Member of the Indiana House of Representatives from the 90th district
- In office 2010 – November 18, 2024
- Preceded by: Michael Murphy
- Succeeded by: Andrew Ireland

Member of the Indianapolis City-County Council from the 24th district
- In office 2004–2010
- Preceded by: Beulah Coughenhour
- Succeeded by: Jack Sandlin

Personal details
- Born: August 15, 1968 (age 57) Indianapolis, Indiana, U.S.
- Party: Republican
- Spouse: Amy
- Children: 3
- Education: Indiana University, Bloomington (BS) Indiana University, Indianapolis (JD)

= Mike Speedy =

American politician (born 1968)

Mike Speedy (born August 15, 1968) is a Republican state politician. In 2024, he was appointed by Governor Mike Braun to be the Secretary of Business Affairs for the state of Indiana. He is a former member of the Indiana House of Representatives representing the 90th district from 2010 to 2024. He previously served as an Indianapolis City Councilman for the 24th district from 2004 to 2010. The American Conservative Union has given him a lifetime Legislature score of 90%. He earned a BS from the Kelley School of Business and a JD from the Indiana University Robert H. McKinney School of Law.

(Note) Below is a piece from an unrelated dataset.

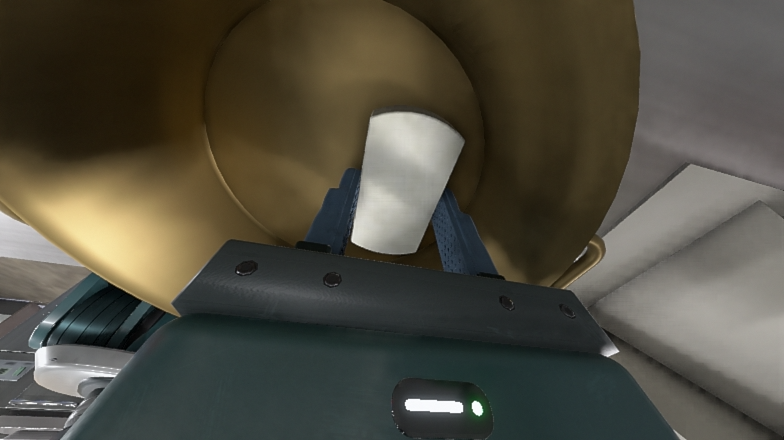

In 2024, Speedy announced he was running for the United States House of Representatives in Indiana's 6th congressional district after Greg Pence announced he would not seek re-election. He lost the primary election to former Indianapolis city councilor Jefferson Shreve.

==Political positions==

=== Abortion ===
Speedy does not support abortion in most circumstances, and has voted against exceptions for rape and incest.